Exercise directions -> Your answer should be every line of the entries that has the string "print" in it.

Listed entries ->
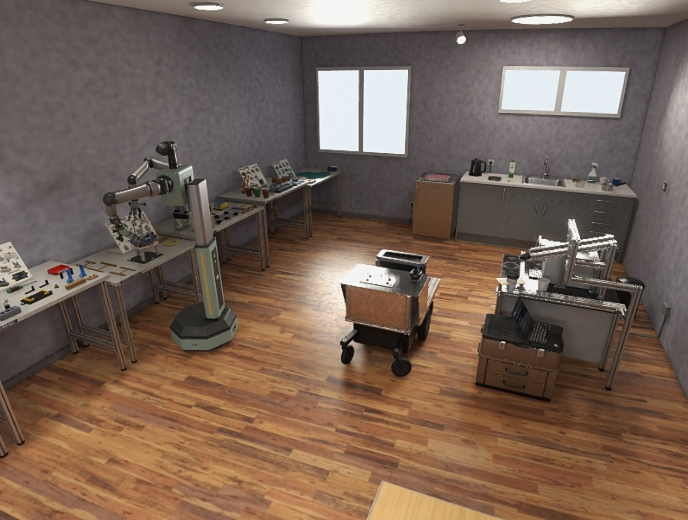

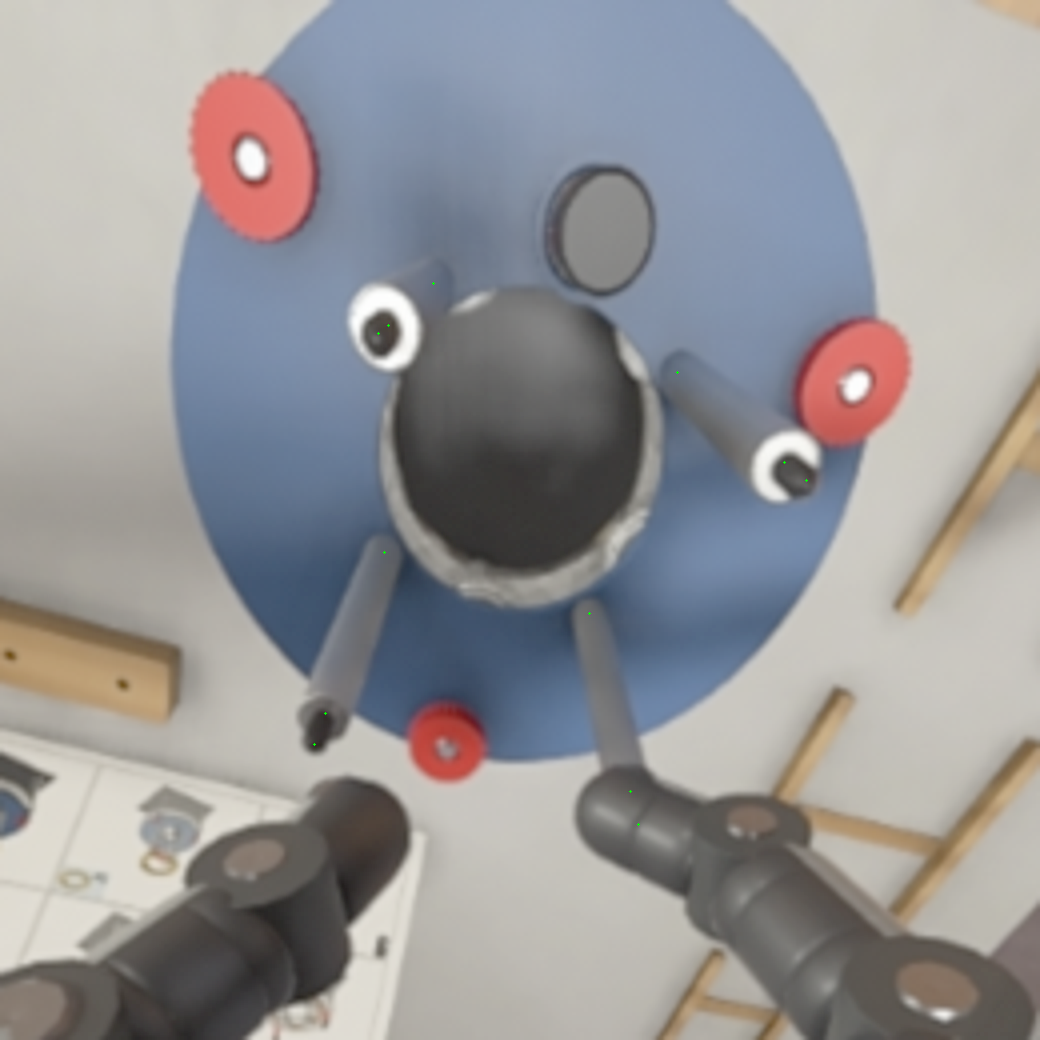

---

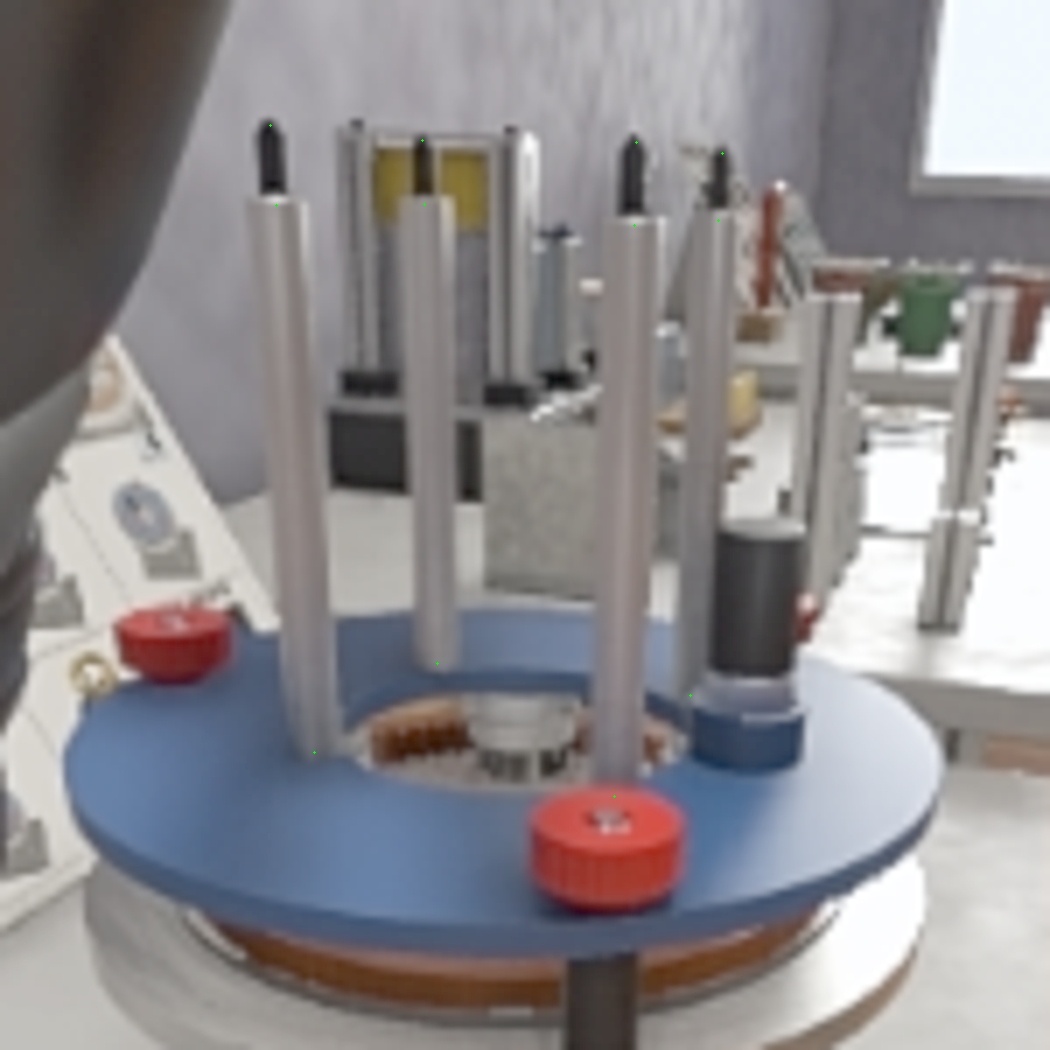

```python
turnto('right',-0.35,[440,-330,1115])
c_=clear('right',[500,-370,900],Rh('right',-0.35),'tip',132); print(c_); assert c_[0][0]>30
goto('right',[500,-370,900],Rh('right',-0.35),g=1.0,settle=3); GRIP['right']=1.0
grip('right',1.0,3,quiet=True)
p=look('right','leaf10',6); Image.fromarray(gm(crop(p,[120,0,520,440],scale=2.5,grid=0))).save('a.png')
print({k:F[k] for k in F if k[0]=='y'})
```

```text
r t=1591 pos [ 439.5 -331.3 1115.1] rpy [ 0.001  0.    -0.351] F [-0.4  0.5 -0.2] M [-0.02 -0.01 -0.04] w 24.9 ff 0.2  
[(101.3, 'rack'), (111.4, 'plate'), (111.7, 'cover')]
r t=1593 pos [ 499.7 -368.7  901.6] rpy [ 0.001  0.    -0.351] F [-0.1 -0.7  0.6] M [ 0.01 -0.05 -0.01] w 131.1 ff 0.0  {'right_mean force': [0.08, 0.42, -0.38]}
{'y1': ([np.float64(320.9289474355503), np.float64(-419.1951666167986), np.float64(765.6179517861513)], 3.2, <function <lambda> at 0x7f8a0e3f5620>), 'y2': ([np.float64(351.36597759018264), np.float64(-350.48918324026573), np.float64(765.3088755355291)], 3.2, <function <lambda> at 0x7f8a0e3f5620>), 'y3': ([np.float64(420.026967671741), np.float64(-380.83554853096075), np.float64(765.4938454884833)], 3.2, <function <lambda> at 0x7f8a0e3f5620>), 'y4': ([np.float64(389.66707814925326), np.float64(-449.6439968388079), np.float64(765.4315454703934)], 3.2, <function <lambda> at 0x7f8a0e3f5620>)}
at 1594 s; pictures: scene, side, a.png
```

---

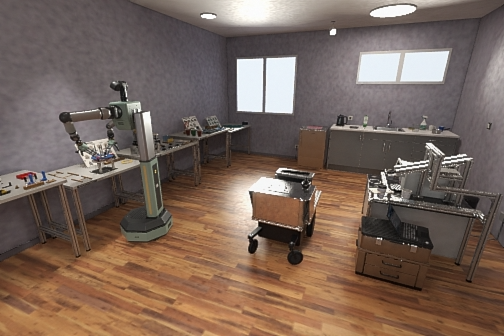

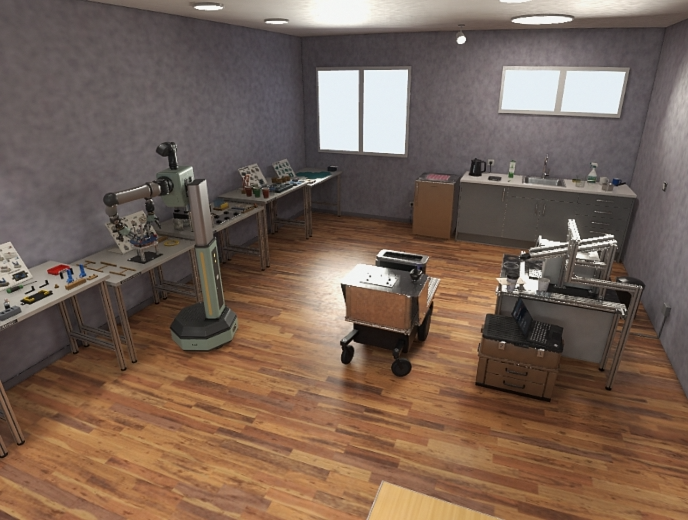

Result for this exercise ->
c_=clear('right',[500,-370,900],Rh('right',-0.35),'tip',132); print(c_); assert c_[0][0]>30
print({k:F[k] for k in F if k[0]=='y'})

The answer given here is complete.